Guest Blogger Scott Ellsworth CPA: Pay Taxes or NOT? 1031 Exchanges Make It Your Choice!
What are the consequences of selling that property you have held for 15 years? You may walk away with some cash, assuming you haven’t refinanced the property. If you have refinanced the property and taken cash out, you may find yourself owing more in taxes than you get when you sell. By the time you’ve paid off the mortgage and paid all of those taxes the government wants, it could literally cost you to sell your property.
Why? Because the depreciation deduction that you take on a rental property is really just temporary—you get to write it off while you own the property but you have to “recapture” it when you sell.
We all know that for the most part your property doesn’t really depreciate over time. Meaning it does not go down in value. We plan on the property to go up in value.
Well, since it really did not depreciate, the IRS wants you to return the deduction. So in addition to the capital gain on the property (Sale Price less the purchase price and any improvements you did) all the depreciation has to be added back to income (or recaptured) when you sell the property.
If you have held a property for all its depreciable life (27.5 years for residential rentals) then basically the entire sales price, less sales expenses will be taxed. That means that if you have refinanced at 80%, I hope you have kept some of the cash from the refinance. You may very well need it after paying closing costs and the income taxes.

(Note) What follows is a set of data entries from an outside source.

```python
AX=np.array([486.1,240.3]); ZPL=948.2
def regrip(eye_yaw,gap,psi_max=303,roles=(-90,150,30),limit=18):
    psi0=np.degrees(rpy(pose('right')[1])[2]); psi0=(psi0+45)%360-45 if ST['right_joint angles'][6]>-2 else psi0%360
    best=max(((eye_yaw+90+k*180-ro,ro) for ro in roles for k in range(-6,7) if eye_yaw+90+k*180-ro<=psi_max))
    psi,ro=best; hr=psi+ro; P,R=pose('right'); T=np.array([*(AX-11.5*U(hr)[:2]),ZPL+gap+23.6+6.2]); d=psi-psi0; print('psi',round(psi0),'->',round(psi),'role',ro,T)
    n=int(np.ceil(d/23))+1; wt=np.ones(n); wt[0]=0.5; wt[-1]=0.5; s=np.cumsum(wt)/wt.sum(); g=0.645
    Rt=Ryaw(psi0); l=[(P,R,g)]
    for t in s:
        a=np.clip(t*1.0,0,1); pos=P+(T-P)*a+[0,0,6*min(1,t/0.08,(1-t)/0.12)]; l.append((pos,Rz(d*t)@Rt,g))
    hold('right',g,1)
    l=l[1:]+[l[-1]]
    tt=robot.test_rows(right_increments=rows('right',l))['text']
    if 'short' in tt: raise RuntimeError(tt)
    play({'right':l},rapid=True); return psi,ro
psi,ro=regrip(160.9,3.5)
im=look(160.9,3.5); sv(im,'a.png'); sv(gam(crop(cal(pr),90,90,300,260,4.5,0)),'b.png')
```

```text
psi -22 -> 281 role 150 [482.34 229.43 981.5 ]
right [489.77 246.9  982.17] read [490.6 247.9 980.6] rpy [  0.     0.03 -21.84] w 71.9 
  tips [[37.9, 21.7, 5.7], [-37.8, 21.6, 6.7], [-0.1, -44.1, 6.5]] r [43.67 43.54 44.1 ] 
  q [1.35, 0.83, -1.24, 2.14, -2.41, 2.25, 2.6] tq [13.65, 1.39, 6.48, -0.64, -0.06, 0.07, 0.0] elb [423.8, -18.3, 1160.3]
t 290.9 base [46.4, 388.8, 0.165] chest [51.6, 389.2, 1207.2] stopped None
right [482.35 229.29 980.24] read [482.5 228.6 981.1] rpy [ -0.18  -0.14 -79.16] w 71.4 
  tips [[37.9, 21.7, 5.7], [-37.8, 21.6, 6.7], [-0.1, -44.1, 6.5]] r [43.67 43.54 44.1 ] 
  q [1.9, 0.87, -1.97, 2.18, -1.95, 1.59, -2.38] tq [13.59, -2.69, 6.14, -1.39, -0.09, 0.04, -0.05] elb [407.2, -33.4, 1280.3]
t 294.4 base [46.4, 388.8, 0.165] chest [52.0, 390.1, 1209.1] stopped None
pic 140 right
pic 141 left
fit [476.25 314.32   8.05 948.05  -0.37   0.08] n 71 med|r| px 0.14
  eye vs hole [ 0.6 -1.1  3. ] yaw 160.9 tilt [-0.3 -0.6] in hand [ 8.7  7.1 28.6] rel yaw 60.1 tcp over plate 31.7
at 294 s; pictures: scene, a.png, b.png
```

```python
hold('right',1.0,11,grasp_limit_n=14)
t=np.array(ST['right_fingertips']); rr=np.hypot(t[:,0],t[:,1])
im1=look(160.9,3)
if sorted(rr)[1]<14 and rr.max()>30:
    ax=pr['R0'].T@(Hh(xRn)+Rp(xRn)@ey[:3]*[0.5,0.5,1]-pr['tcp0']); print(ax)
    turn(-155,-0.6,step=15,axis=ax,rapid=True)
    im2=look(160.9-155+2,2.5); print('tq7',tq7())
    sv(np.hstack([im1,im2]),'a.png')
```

There is help, though: a section 1031 exchange provides a way to defer the tax on that gain. You can exchange the property for another larger property or multiple properties. Any cash or net debt relief would be taxed if you get any. It is important to structure the selling of your existing property and the purchase of your new property correctly. There are lots of rules and you will need an independent, trustworthy intermediary to handle the transaction as nothing can flow through your hands. Your tax return filing for the year is critical as well.
A section 1031 Exchange is a great vehicle to defer, or possibly eliminate taxes, on your property. It allows you to use all of your equity in your existing property to buy something bigger instead of paying taxes each time you move up which reduces what you have to invest.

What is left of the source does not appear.